U.S. District Court for the Western District of Texas
U.S. Court of Appeals for the Fifth Circuit
Texas state law directs public libraries to present to the public “the widest diversity of views,” including “those which are unorthodox and unpopular with the majority.” But defendants, members of an activist group, deemed certain children’s books “inappropriate” and demanded their removal from Llano Public Library. A number of books were removed in response, but in the months that followed, more books disappeared following similar demands, including award-winning books by acclaimed authors like Maurice Sendak’s In the Night Kitchen and Robie H. Harris’ It’s Perfectly Normal.
The existing library board was dissolved, and the activists advocating book removals were named to a new “Library Advisory Board” that halted acquisitions, barred library staff from attending Board meetings, and closed the library temporarily to scour the shelves of books the new members deemed “inappropriate.”
The activists denounced the books as “obscene” and “pornographic filth,” using hyperbolic assertions typical of contentious contemporary debates over books. But while such inflammatory rhetoric is common currency in the loose discourse of activists and politicians, it cannot be taken seriously as a matter of law.
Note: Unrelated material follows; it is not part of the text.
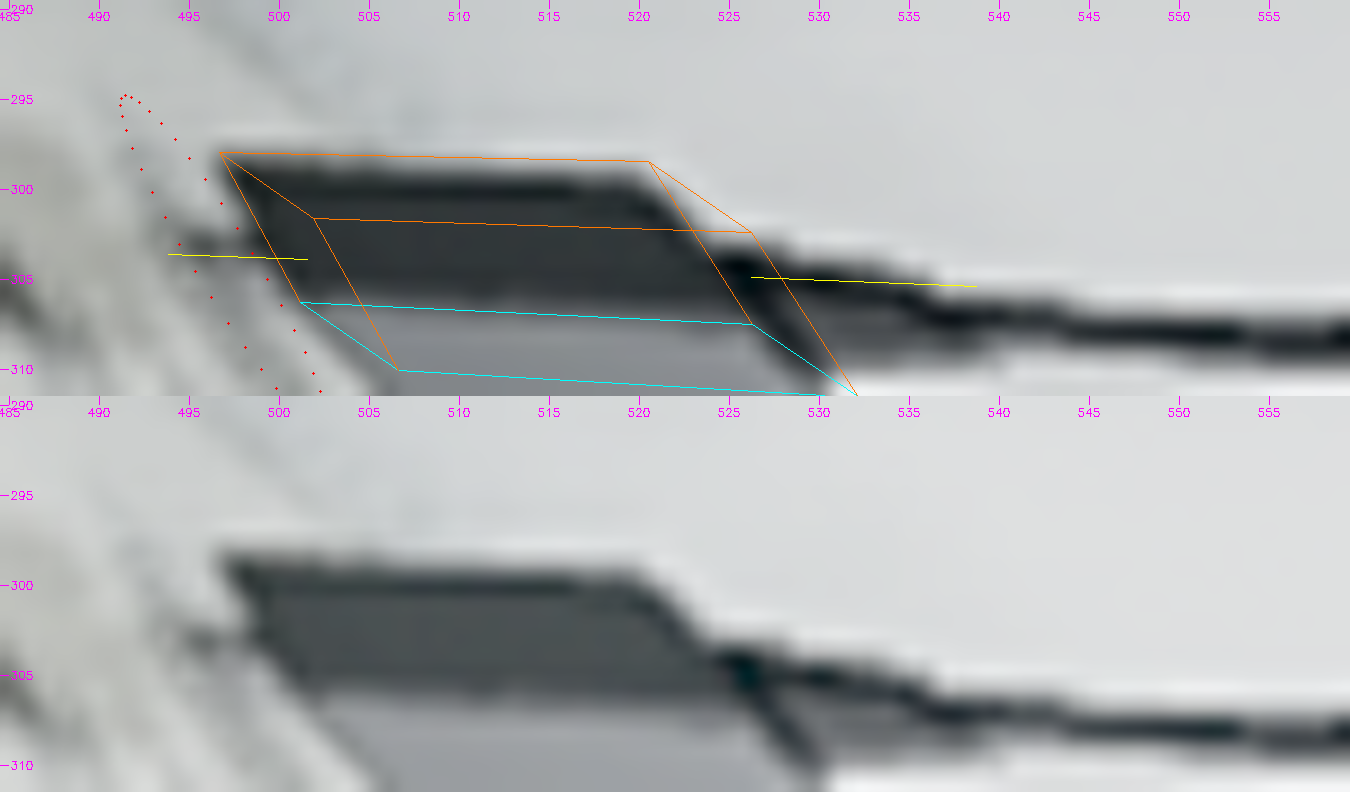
And following a First Amendment lawsuit from Llano library patrons, the federal district court correctly found that the plaintiffs’ “First Amendment right to access to information in libraries” had been violated because the defendants “removed the books at issue to prevent access to viewpoints and content to which they objected.”
Because the First Amendment prevents the government from leaving a public library’s book removal decisions to the vagaries of political whims, FIRE’s brief urges the United States Court of Appeals for the Fifth Circuit to affirm the district court’s ruling. Tracing the long, illiberal history of book bans through human history and in the United States to the present moment, FIRE argues that the current wave of ideologically driven book bans would have appalled the Founders, who loved libraries and learning.
Whether book bans target the Bible or Judy Blume, politicized efforts to restrict access to information like the one in Llano County can’t be squared with the Founders’ faith in the free exchange of ideas and our national commitment to freedom of expression. As FIRE’s brief reminds the Fifth Circuit, the culture war’s book-banning battles will persist until the courts declare that the only way to win is not to play.